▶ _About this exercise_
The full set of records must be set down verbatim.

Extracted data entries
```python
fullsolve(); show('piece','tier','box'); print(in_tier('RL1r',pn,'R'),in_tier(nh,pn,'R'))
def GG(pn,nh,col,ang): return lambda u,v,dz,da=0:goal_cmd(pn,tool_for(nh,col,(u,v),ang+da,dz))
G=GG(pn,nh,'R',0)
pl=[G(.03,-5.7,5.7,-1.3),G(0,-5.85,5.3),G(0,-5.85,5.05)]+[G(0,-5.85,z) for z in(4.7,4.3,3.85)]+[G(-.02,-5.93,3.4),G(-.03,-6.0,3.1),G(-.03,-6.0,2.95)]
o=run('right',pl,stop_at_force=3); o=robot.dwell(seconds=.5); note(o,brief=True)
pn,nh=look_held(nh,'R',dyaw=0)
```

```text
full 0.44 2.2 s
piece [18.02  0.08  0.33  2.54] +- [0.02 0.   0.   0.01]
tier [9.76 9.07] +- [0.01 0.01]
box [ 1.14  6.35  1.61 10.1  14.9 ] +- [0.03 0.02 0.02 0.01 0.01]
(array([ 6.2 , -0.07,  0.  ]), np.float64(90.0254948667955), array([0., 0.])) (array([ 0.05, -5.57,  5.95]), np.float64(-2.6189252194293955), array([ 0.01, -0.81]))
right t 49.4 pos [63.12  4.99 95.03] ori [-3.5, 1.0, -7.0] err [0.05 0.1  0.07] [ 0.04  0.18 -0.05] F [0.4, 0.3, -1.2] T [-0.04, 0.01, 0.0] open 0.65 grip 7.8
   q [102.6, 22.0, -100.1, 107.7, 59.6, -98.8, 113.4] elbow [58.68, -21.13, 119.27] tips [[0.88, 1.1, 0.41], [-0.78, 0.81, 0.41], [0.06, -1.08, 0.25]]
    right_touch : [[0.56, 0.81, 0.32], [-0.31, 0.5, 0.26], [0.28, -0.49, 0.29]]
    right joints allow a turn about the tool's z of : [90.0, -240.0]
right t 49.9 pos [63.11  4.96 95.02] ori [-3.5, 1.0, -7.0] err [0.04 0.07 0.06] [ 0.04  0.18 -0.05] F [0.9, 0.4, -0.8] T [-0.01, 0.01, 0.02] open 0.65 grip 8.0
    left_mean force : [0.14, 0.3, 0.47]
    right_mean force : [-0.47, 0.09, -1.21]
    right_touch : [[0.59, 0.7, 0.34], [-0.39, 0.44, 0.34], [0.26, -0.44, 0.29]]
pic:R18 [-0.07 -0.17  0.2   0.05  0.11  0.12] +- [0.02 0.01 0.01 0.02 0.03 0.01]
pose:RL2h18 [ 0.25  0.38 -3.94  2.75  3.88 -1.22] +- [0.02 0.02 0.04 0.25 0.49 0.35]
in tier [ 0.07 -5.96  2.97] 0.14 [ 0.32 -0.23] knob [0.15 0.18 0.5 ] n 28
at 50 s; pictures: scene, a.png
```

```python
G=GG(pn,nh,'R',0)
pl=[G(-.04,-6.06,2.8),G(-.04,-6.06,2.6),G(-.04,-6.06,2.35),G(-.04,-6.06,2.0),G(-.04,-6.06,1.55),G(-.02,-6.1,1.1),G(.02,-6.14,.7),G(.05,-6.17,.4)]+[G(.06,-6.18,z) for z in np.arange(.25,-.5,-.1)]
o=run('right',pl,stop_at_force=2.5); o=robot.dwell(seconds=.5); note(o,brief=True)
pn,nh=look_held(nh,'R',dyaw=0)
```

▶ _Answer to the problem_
```python
fullsolve(); show('piece','tier','box'); print(in_tier('RL1r',pn,'R'),in_tier(nh,pn,'R'))
def GG(pn,nh,col,ang): return lambda u,v,dz,da=0:goal_cmd(pn,tool_for(nh,col,(u,v),ang+da,dz))
G=GG(pn,nh,'R',0)
pl=[G(.03,-5.7,5.7,-1.3),G(0,-5.85,5.3),G(0,-5.85,5.05)]+[G(0,-5.85,z) for z in(4.7,4.3,3.85)]+[G(-.02,-5.93,3.4),G(-.03,-6.0,3.1),G(-.03,-6.0,2.95)]
o=run('right',pl,stop_at_force=3); o=robot.dwell(seconds=.5); note(o,brief=True)
pn,nh=look_held(nh,'R',dyaw=0)
```

```text
full 0.44 2.2 s
piece [18.02  0.08  0.33  2.54] +- [0.02 0.   0.   0.01]
tier [9.76 9.07] +- [0.01 0.01]
box [ 1.14  6.35  1.61 10.1  14.9 ] +- [0.03 0.02 0.02 0.01 0.01]
(array([ 6.2 , -0.07,  0.  ]), np.float64(90.0254948667955), array([0., 0.])) (array([ 0.05, -5.57,  5.95]), np.float64(-2.6189252194293955), array([ 0.01, -0.81]))
right t 49.4 pos [63.12  4.99 95.03] ori [-3.5, 1.0, -7.0] err [0.05 0.1  0.07] [ 0.04  0.18 -0.05] F [0.4, 0.3, -1.2] T [-0.04, 0.01, 0.0] open 0.65 grip 7.8
   q [102.6, 22.0, -100.1, 107.7, 59.6, -98.8, 113.4] elbow [58.68, -21.13, 119.27] tips [[0.88, 1.1, 0.41], [-0.78, 0.81, 0.41], [0.06, -1.08, 0.25]]
    right_touch : [[0.56, 0.81, 0.32], [-0.31, 0.5, 0.26], [0.28, -0.49, 0.29]]
    right joints allow a turn about the tool's z of : [90.0, -240.0]
right t 49.9 pos [63.11  4.96 95.02] ori [-3.5, 1.0, -7.0] err [0.04 0.07 0.06] [ 0.04  0.18 -0.05] F [0.9, 0.4, -0.8] T [-0.01, 0.01, 0.02] open 0.65 grip 8.0
    left_mean force : [0.14, 0.3, 0.47]
    right_mean force : [-0.47, 0.09, -1.21]
    right_touch : [[0.59, 0.7, 0.34], [-0.39, 0.44, 0.34], [0.26, -0.44, 0.29]]
pic:R18 [-0.07 -0.17  0.2   0.05  0.11  0.12] +- [0.02 0.01 0.01 0.02 0.03 0.01]
pose:RL2h18 [ 0.25  0.38 -3.94  2.75  3.88 -1.22] +- [0.02 0.02 0.04 0.25 0.49 0.35]
in tier [ 0.07 -5.96  2.97] 0.14 [ 0.32 -0.23] knob [0.15 0.18 0.5 ] n 28
at 50 s; pictures: scene, a.png
```

```python
G=GG(pn,nh,'R',0)
pl=[G(-.04,-6.06,2.8),G(-.04,-6.06,2.6),G(-.04,-6.06,2.35),G(-.04,-6.06,2.0),G(-.04,-6.06,1.55),G(-.02,-6.1,1.1),G(.02,-6.14,.7),G(.05,-6.17,.4)]+[G(.06,-6.18,z) for z in np.arange(.25,-.5,-.1)]
o=run('right',pl,stop_at_force=2.5); o=robot.dwell(seconds=.5); note(o,brief=True)
pn,nh=look_held(nh,'R',dyaw=0)
```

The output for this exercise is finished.